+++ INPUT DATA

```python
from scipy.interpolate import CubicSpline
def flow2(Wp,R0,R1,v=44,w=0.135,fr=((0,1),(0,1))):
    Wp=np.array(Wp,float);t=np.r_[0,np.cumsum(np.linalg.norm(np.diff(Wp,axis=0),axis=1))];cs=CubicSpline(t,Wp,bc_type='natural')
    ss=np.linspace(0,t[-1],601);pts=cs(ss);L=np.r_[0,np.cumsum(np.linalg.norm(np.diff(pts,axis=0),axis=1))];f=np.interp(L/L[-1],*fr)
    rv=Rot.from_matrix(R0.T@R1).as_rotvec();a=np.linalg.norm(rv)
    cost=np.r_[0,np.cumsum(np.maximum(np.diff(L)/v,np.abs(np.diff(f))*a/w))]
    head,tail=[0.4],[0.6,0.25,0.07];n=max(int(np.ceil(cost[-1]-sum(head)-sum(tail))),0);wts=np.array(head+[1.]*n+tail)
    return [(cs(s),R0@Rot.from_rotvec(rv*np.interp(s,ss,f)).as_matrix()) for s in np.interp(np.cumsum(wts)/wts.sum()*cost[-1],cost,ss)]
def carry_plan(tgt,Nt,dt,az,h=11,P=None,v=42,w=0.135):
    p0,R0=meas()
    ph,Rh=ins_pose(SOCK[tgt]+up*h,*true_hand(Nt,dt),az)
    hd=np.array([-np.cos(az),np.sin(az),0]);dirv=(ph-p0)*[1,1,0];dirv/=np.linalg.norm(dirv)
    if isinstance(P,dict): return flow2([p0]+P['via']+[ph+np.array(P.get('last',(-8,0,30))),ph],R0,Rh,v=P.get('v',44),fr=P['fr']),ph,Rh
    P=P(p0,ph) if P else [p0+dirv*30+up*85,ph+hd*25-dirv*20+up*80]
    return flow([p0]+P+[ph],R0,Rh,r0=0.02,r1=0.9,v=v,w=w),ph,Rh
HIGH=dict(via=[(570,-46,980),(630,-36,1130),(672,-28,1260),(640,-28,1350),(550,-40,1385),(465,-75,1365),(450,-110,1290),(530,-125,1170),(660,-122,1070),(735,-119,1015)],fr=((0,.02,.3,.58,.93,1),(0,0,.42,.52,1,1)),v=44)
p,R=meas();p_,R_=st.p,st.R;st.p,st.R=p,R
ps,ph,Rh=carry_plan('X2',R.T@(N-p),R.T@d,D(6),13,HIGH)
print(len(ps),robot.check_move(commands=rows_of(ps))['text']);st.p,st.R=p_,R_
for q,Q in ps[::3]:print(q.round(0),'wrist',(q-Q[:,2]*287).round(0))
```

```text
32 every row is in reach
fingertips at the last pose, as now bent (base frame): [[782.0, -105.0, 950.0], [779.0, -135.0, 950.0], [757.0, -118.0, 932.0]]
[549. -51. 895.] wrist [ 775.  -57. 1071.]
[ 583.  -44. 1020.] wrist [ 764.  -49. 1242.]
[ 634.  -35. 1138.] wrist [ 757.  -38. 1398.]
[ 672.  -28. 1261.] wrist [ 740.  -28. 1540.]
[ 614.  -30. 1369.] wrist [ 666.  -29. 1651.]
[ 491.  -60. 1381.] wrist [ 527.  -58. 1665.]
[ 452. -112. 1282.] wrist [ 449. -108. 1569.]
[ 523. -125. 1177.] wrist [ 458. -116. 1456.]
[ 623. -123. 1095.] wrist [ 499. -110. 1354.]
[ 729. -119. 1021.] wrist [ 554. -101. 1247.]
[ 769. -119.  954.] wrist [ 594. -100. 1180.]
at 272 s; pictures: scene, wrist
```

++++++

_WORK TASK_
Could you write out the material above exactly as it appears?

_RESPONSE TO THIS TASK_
```python
from scipy.interpolate import CubicSpline
def flow2(Wp,R0,R1,v=44,w=0.135,fr=((0,1),(0,1))):
    Wp=np.array(Wp,float);t=np.r_[0,np.cumsum(np.linalg.norm(np.diff(Wp,axis=0),axis=1))];cs=CubicSpline(t,Wp,bc_type='natural')
    ss=np.linspace(0,t[-1],601);pts=cs(ss);L=np.r_[0,np.cumsum(np.linalg.norm(np.diff(pts,axis=0),axis=1))];f=np.interp(L/L[-1],*fr)
    rv=Rot.from_matrix(R0.T@R1).as_rotvec();a=np.linalg.norm(rv)
    cost=np.r_[0,np.cumsum(np.maximum(np.diff(L)/v,np.abs(np.diff(f))*a/w))]
    head,tail=[0.4],[0.6,0.25,0.07];n=max(int(np.ceil(cost[-1]-sum(head)-sum(tail))),0);wts=np.array(head+[1.]*n+tail)
    return [(cs(s),R0@Rot.from_rotvec(rv*np.interp(s,ss,f)).as_matrix()) for s in np.interp(np.cumsum(wts)/wts.sum()*cost[-1],cost,ss)]
def carry_plan(tgt,Nt,dt,az,h=11,P=None,v=42,w=0.135):
    p0,R0=meas()
    ph,Rh=ins_pose(SOCK[tgt]+up*h,*true_hand(Nt,dt),az)
    hd=np.array([-np.cos(az),np.sin(az),0]);dirv=(ph-p0)*[1,1,0];dirv/=np.linalg.norm(dirv)
    if isinstance(P,dict): return flow2([p0]+P['via']+[ph+np.array(P.get('last',(-8,0,30))),ph],R0,Rh,v=P.get('v',44),fr=P['fr']),ph,Rh
    P=P(p0,ph) if P else [p0+dirv*30+up*85,ph+hd*25-dirv*20+up*80]
    return flow([p0]+P+[ph],R0,Rh,r0=0.02,r1=0.9,v=v,w=w),ph,Rh
HIGH=dict(via=[(570,-46,980),(630,-36,1130),(672,-28,1260),(640,-28,1350),(550,-40,1385),(465,-75,1365),(450,-110,1290),(530,-125,1170),(660,-122,1070),(735,-119,1015)],fr=((0,.02,.3,.58,.93,1),(0,0,.42,.52,1,1)),v=44)
p,R=meas();p_,R_=st.p,st.R;st.p,st.R=p,R
ps,ph,Rh=carry_plan('X2',R.T@(N-p),R.T@d,D(6),13,HIGH)
print(len(ps),robot.check_move(commands=rows_of(ps))['text']);st.p,st.R=p_,R_
for q,Q in ps[::3]:print(q.round(0),'wrist',(q-Q[:,2]*287).round(0))
```

```text
32 every row is in reach
fingertips at the last pose, as now bent (base frame): [[782.0, -105.0, 950.0], [779.0, -135.0, 950.0], [757.0, -118.0, 932.0]]
[549. -51. 895.] wrist [ 775.  -57. 1071.]
[ 583.  -44. 1020.] wrist [ 764.  -49. 1242.]
[ 634.  -35. 1138.] wrist [ 757.  -38. 1398.]
[ 672.  -28. 1261.] wrist [ 740.  -28. 1540.]
[ 614.  -30. 1369.] wrist [ 666.  -29. 1651.]
[ 491.  -60. 1381.] wrist [ 527.  -58. 1665.]
[ 452. -112. 1282.] wrist [ 449. -108. 1569.]
[ 523. -125. 1177.] wrist [ 458. -116. 1456.]
[ 623. -123. 1095.] wrist [ 499. -110. 1354.]
[ 729. -119. 1021.] wrist [ 554. -101. 1247.]
[ 769. -119.  954.] wrist [ 594. -100. 1180.]
at 272 s; pictures: scene, wrist
```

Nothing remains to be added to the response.